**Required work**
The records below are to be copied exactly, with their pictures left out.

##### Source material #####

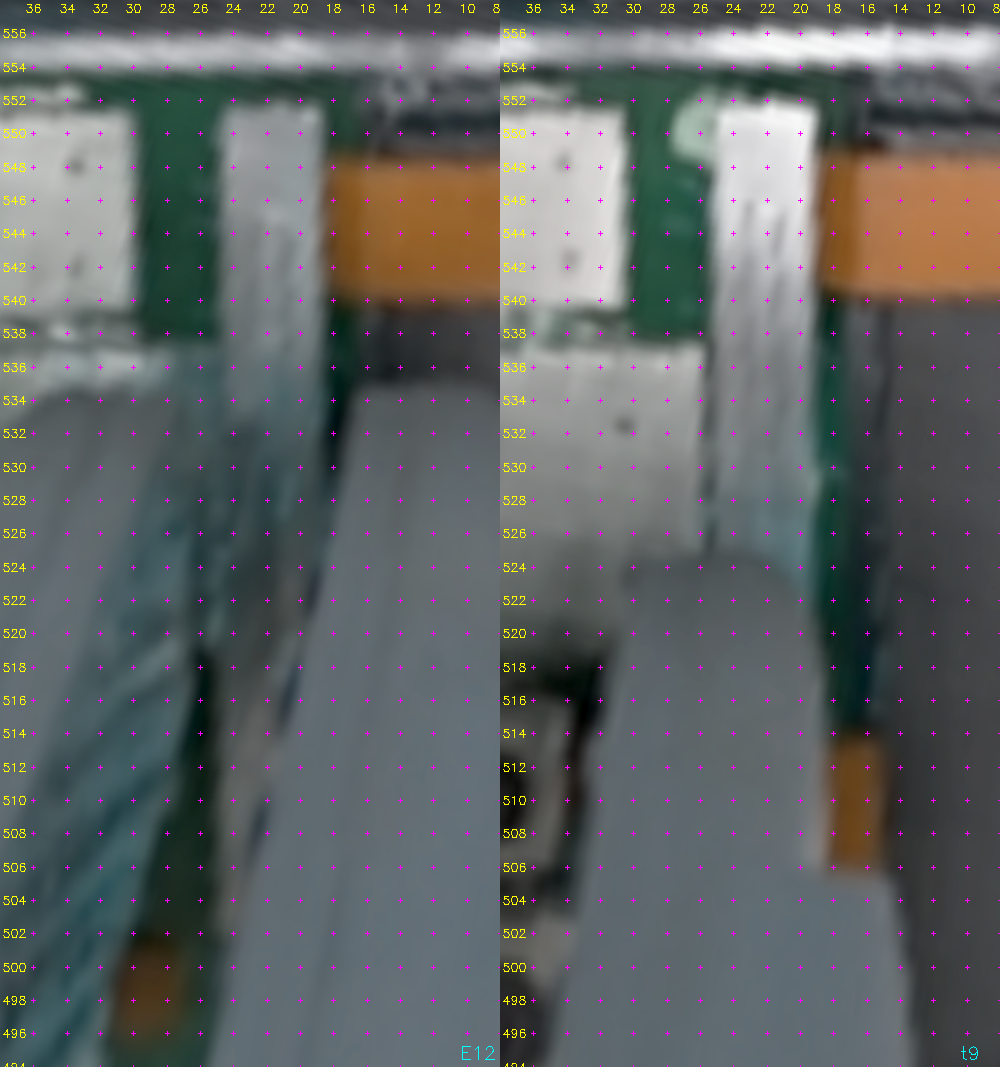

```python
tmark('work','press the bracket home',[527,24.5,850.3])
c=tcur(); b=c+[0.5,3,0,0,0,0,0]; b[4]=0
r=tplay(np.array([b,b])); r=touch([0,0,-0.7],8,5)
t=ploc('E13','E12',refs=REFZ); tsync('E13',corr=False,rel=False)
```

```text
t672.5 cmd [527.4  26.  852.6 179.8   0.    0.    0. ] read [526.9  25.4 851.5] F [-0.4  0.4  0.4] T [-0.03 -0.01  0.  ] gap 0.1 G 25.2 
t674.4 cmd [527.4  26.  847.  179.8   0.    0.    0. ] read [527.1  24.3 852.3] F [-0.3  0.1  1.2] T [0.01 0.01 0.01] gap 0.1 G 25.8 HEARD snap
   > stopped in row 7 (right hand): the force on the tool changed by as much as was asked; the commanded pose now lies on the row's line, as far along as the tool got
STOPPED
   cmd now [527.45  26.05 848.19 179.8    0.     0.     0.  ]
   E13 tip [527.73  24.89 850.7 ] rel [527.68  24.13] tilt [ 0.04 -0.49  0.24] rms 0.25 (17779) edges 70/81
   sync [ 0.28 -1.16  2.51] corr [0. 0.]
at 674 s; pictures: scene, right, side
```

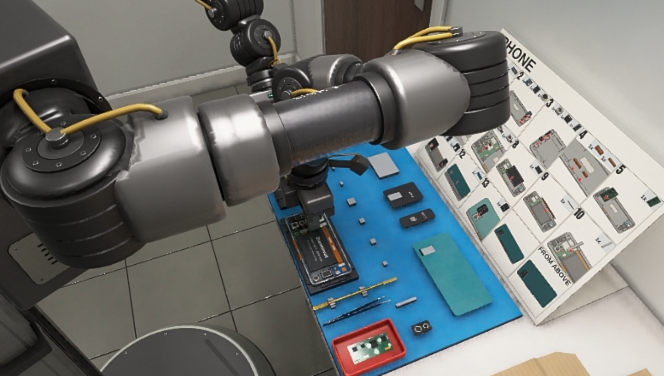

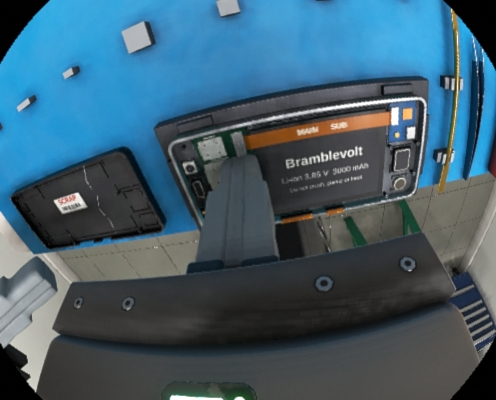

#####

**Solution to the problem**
```python
tmark('work','press the bracket home',[527,24.5,850.3])
c=tcur(); b=c+[0.5,3,0,0,0,0,0]; b[4]=0
r=tplay(np.array([b,b])); r=touch([0,0,-0.7],8,5)
t=ploc('E13','E12',refs=REFZ); tsync('E13',corr=False,rel=False)
```

```text
t672.5 cmd [527.4  26.  852.6 179.8   0.    0.    0. ] read [526.9  25.4 851.5] F [-0.4  0.4  0.4] T [-0.03 -0.01  0.  ] gap 0.1 G 25.2 
t674.4 cmd [527.4  26.  847.  179.8   0.    0.    0. ] read [527.1  24.3 852.3] F [-0.3  0.1  1.2] T [0.01 0.01 0.01] gap 0.1 G 25.8 HEARD snap
   > stopped in row 7 (right hand): the force on the tool changed by as much as was asked; the commanded pose now lies on the row's line, as far along as the tool got
STOPPED
   cmd now [527.45  26.05 848.19 179.8    0.     0.     0.  ]
   E13 tip [527.73  24.89 850.7 ] rel [527.68  24.13] tilt [ 0.04 -0.49  0.24] rms 0.25 (17779) edges 70/81
   sync [ 0.28 -1.16  2.51] corr [0. 0.]
at 674 s; pictures: scene, right, side
```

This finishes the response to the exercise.